Bits and pieces, 2020

Bits and pieces, 2020

This Week in Classical Music: May 11, 2020.  Bits and pieces.  Claudio Monteverdi, a great Italian composer, was born this week, on May 15th of 1567, but we’ve written about him so many Claudio Monteverditimes (here, here, here and more) that we will skip the event this time around.  Otherwise, several very good but hardly great Frenchmen: Massenet, Fauré and Satie (born on May 12th of 1842, on the same day of 1845 and on May 17th of 1866 respectively), a very nice but underappreciated Czech composer Jan Václav Voříšek was born on May 11th of 1791; he died of tuberculosis at the age of 34, who knows how far his talent would’ve carried him had he lived longer.  Then, to quote one of our earlier entries,, “Anatol Liadov, a minor but pleasant composer of short piano pieces.  Were it not for his laziness and lack for self-assurance, he might’ve developed into a major talent (Liadov was born on May 12th of 1855).”  And we cannot seriously celebrate the birthday of Maria Theresia von Paradis any longer (she was born on May 15th of 1759) because, as it turns out, the only piece of interest, Sicilienne, was written not by her but by the violinist Samuel Dushkin, who arranged the music from the second movement of Carl Maria von Weber’s Violin Sonata op. 10 no. 1 and presented it as her piece.

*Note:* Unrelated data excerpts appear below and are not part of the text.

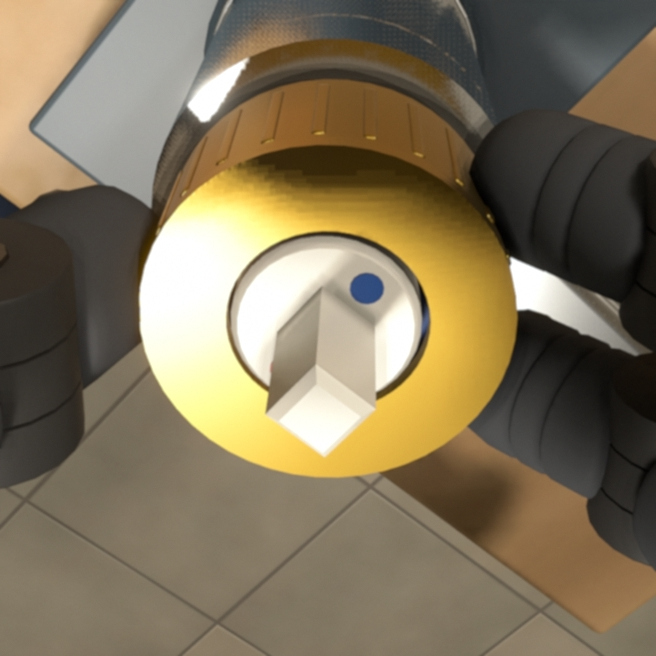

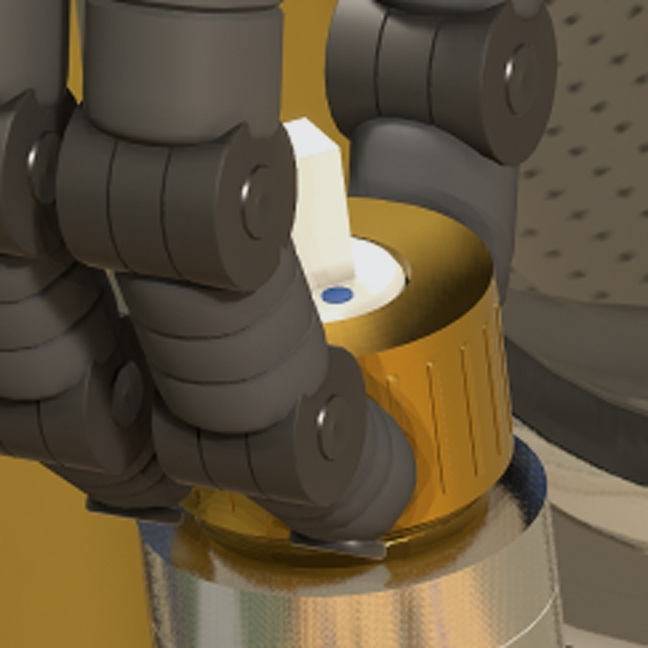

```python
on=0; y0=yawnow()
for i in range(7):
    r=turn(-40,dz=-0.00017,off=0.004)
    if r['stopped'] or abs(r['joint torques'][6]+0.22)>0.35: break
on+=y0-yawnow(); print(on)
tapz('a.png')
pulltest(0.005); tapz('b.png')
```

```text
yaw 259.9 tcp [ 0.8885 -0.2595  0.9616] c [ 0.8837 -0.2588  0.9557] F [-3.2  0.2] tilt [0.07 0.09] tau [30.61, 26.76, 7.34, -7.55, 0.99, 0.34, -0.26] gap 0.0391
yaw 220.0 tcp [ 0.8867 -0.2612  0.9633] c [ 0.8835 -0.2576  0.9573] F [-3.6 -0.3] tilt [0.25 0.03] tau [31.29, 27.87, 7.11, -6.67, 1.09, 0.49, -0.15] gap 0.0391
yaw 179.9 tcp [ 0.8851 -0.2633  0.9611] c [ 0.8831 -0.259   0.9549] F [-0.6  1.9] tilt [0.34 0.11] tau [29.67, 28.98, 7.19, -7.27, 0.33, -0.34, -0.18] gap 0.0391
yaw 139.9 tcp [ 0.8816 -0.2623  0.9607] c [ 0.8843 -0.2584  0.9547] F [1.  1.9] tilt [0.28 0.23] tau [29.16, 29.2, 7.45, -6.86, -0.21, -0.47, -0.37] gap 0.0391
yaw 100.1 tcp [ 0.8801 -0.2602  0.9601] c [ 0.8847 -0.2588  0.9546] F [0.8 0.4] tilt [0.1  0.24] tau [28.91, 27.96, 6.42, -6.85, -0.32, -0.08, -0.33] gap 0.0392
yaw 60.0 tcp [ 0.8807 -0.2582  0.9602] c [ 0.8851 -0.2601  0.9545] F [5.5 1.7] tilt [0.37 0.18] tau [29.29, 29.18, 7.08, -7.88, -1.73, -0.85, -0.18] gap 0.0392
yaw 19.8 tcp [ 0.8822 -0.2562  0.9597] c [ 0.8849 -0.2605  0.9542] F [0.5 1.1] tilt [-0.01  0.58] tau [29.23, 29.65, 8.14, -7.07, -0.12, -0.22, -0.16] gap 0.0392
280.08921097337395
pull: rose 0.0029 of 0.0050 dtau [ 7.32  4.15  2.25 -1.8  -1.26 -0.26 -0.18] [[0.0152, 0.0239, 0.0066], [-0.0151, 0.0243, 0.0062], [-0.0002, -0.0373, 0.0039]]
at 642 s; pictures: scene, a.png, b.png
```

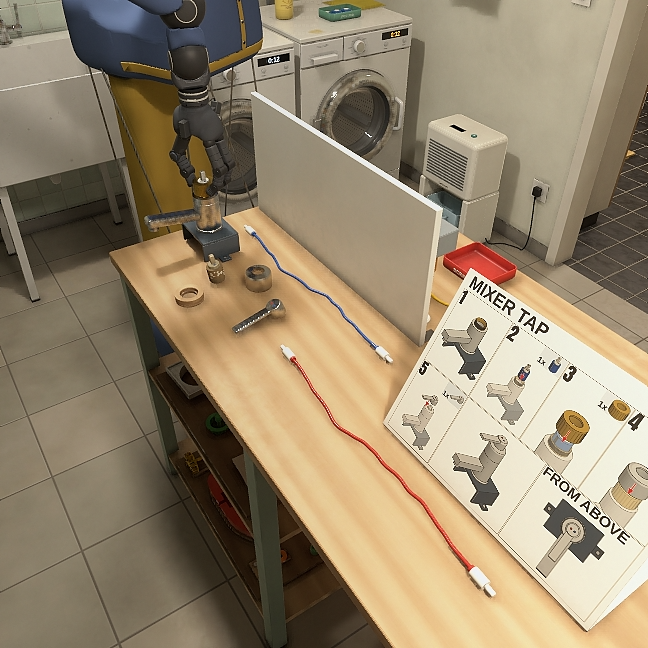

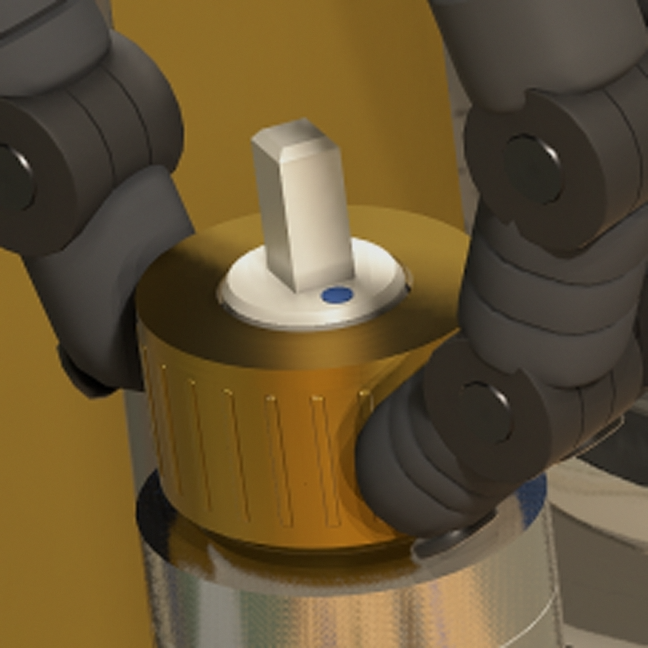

Two prominent conductors were born this week, Carlo Maria Giulini and Otto Klemperer.  We wrote about Klemperer not that long ago (here), but never about Giulini.  Carlo Maria Giulini was born on May 9th of 1914 in Barletta, in southern Italy.  He studied the viola and conducting at the Academy of Santa Cecilia and then played in the Academy’s orchestra.  In 1944 he became the orchestra’s conductor, then was hired to lead the orchestra of the Italian Radio.  In 1964 he was appointed the principal conductor at La Scala.  There he worked closely with Maria Callas and with the directors Luchino Visconti and Franco Zeffirelli.  Later he worked with Visconti at Covent Garden, London, where he conducted several operas.  During the late 1950s and 1960s Giulini was closely associated with the Philharmonia Orchestra, London.  In 1969 he became Principal guest conductor at the Chicago Symphony, and in 1978 – the Chief conductor at the Los Angeles Philharmonic.  His performances of Verdi’s Requiem were famous, and so were his staging of Mozart and Verdi operas in Los Angeles and Milan.   Giulini died in Brescia (recently an epicenter of one of the major coronavirus outbreaks in Italy) on June 14th of 2005.